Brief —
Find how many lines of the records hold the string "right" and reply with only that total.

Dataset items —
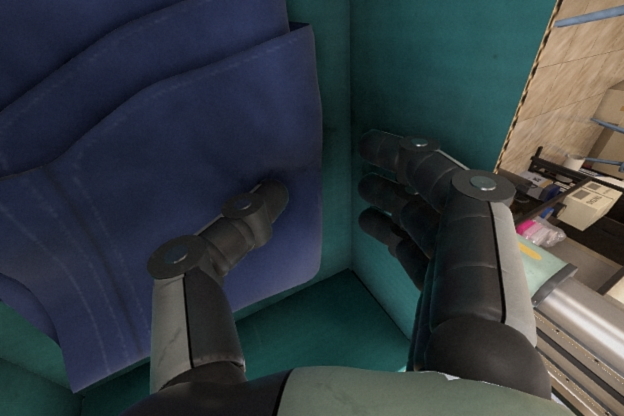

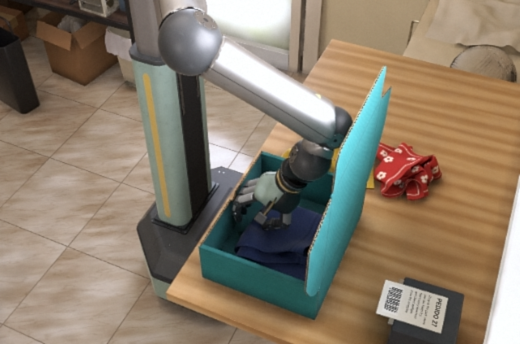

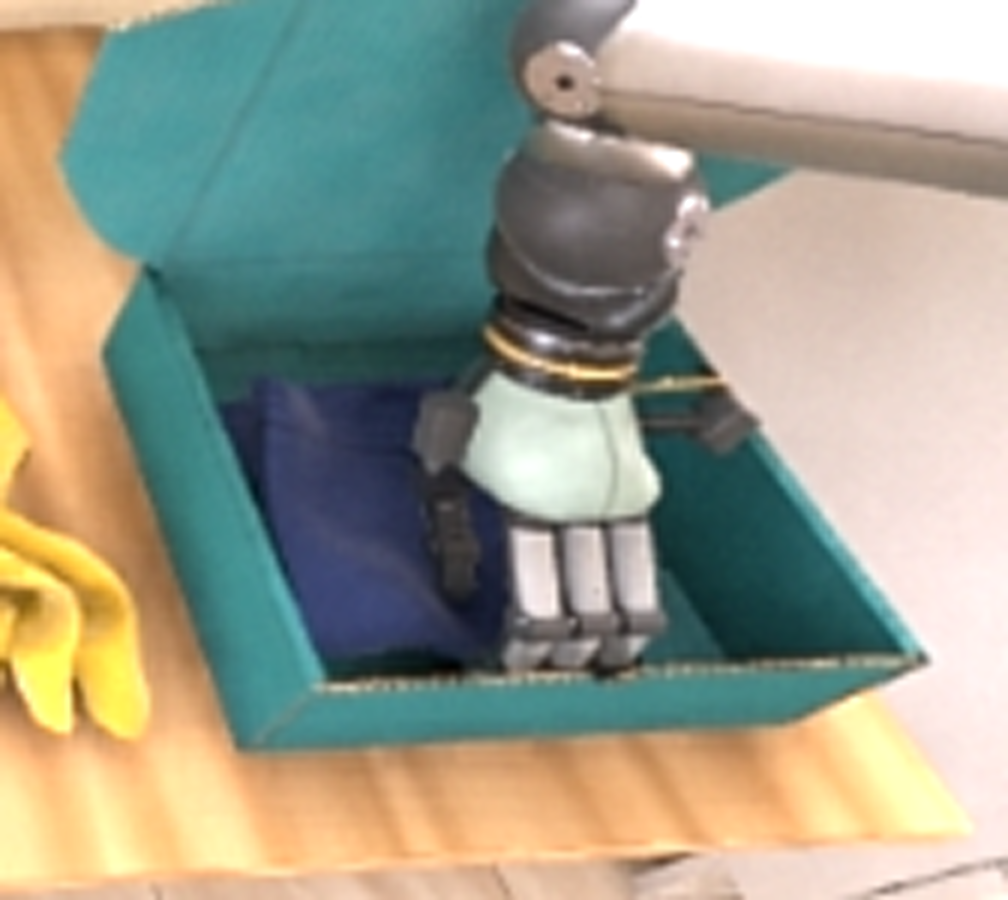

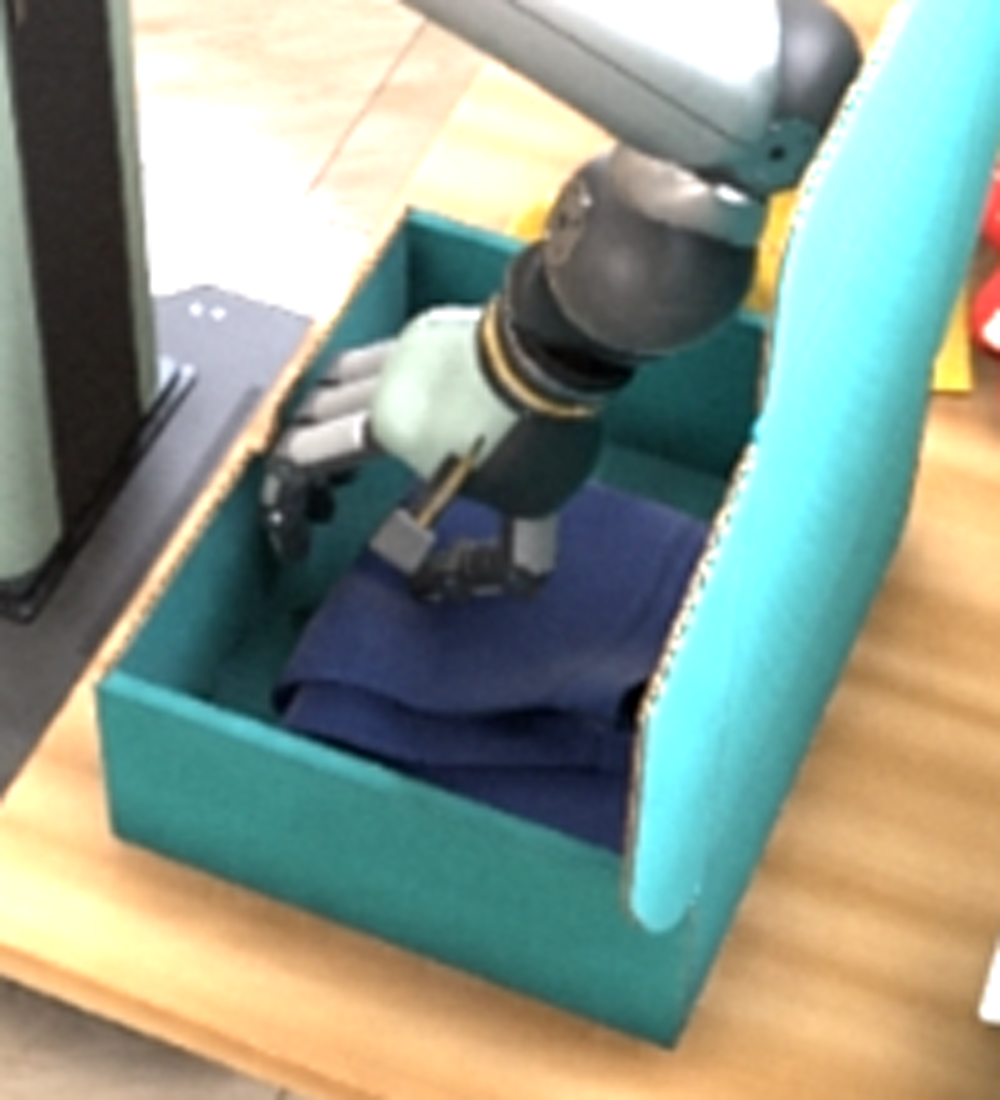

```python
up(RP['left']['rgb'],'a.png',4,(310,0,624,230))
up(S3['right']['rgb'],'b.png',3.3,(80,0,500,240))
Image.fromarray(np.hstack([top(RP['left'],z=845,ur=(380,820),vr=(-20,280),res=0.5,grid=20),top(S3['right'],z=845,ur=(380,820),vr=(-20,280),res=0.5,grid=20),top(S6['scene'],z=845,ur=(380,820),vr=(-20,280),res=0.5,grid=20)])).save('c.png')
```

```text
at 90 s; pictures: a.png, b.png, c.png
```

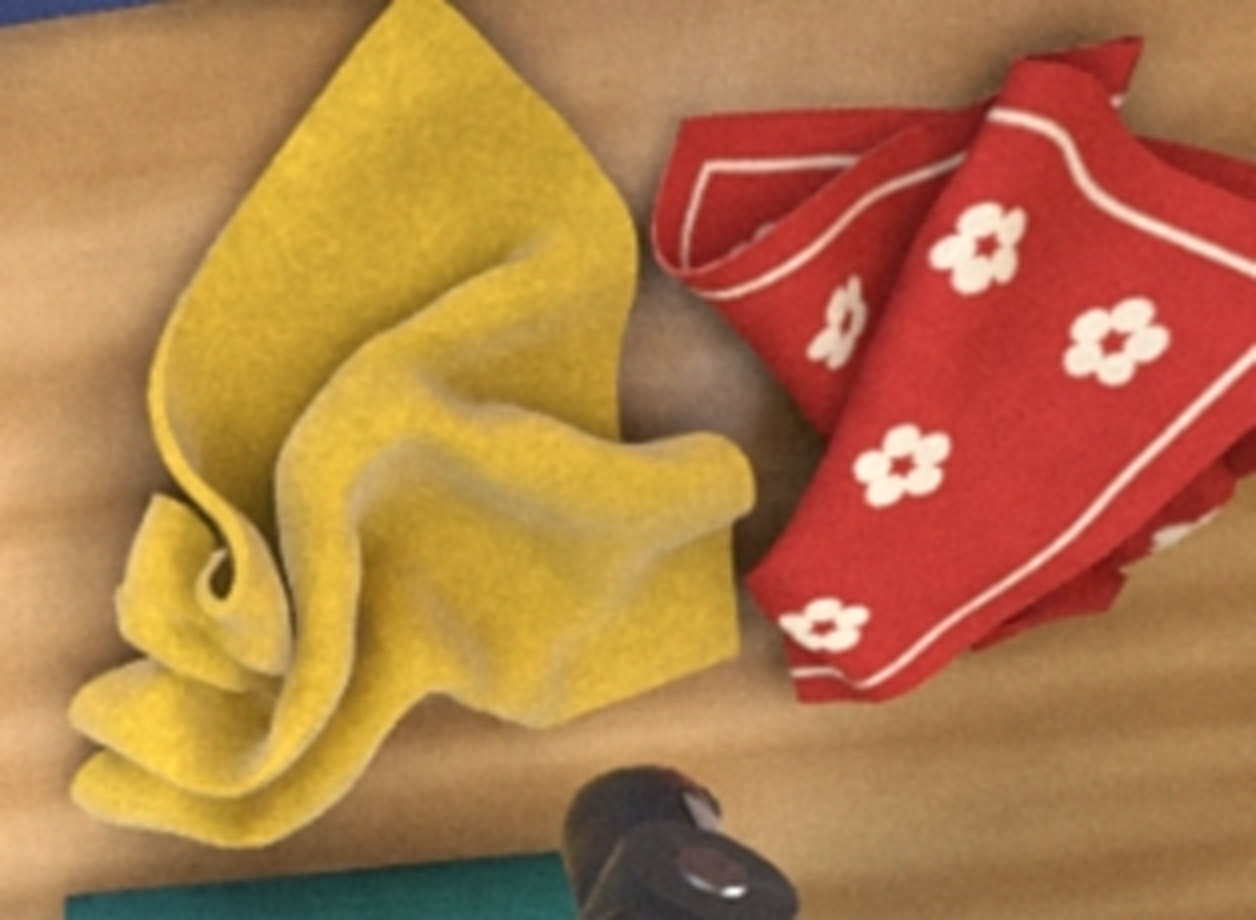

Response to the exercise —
2